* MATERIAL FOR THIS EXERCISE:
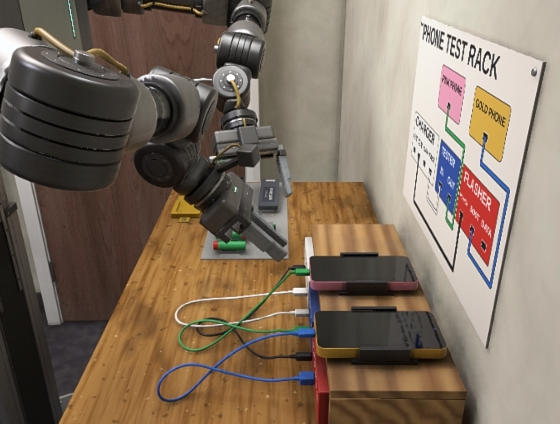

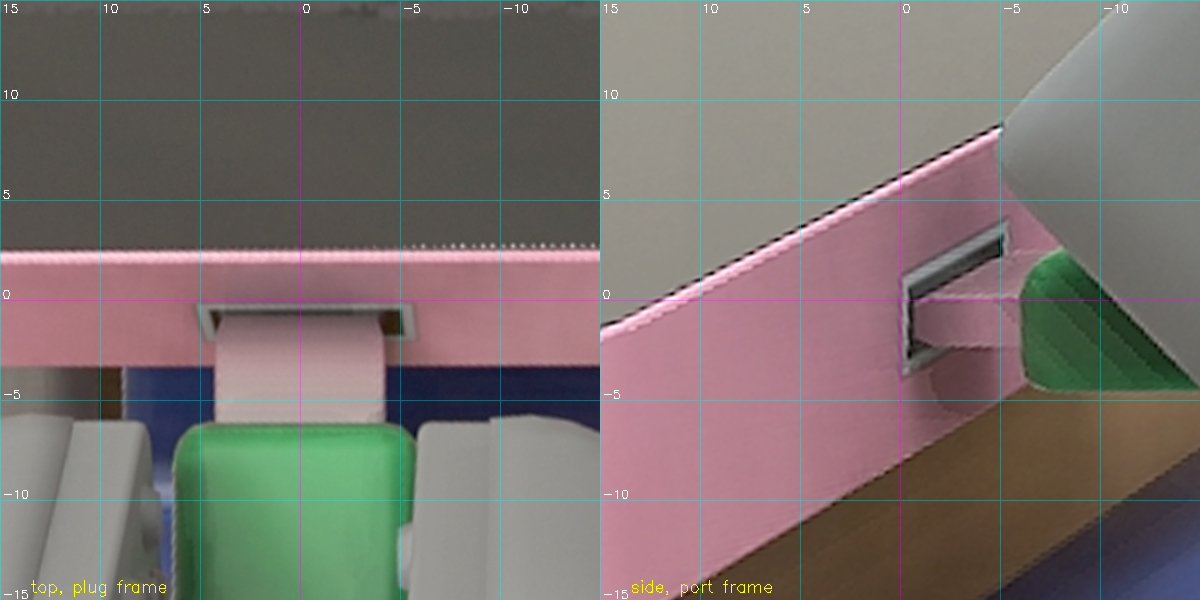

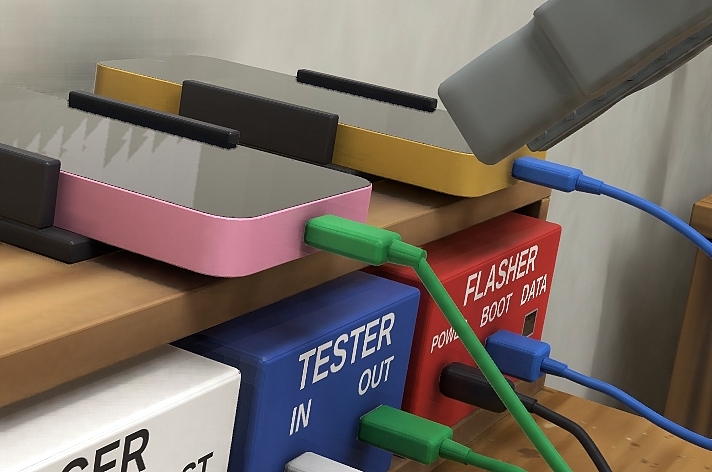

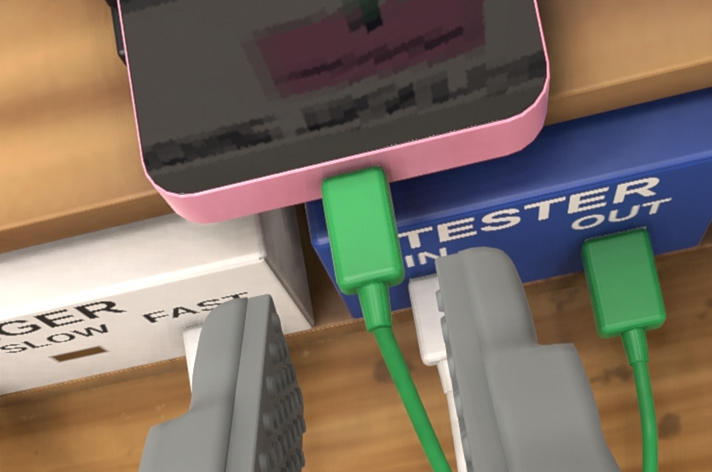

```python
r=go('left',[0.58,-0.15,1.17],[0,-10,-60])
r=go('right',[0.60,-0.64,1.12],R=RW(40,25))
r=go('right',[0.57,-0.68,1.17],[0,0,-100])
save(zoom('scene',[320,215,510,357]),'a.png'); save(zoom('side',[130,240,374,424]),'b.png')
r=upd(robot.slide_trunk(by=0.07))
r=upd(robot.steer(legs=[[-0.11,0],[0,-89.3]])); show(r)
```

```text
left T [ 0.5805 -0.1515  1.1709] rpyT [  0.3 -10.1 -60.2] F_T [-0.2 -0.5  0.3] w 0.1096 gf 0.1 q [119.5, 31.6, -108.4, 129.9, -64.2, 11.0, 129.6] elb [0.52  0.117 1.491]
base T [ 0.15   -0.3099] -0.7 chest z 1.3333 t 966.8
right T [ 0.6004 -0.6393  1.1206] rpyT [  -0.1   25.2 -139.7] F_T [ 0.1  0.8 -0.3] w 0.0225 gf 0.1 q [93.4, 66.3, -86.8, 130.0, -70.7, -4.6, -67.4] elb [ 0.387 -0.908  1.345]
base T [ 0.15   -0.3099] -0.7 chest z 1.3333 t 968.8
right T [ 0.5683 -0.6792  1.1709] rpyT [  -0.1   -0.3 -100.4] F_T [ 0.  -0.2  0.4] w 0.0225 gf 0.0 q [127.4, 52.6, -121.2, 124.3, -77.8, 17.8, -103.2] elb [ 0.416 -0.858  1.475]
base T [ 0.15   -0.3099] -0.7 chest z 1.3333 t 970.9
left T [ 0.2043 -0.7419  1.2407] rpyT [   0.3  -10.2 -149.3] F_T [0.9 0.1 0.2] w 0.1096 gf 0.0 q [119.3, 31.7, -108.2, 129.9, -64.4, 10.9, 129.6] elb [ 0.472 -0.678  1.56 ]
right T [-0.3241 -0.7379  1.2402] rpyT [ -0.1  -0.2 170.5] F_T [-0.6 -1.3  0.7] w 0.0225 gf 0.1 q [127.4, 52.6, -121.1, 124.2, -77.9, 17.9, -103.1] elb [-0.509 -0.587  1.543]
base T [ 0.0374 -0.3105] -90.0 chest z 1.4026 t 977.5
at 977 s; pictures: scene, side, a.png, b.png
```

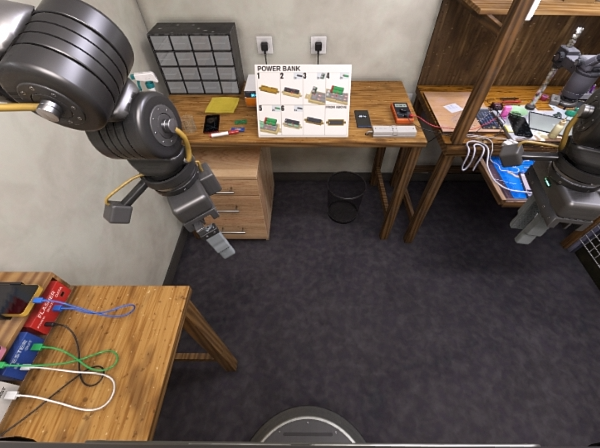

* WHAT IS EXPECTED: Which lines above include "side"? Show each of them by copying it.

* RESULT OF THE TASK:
save(zoom('scene',[320,215,510,357]),'a.png'); save(zoom('side',[130,240,374,424]),'b.png')
at 977 s; pictures: scene, side, a.png, b.png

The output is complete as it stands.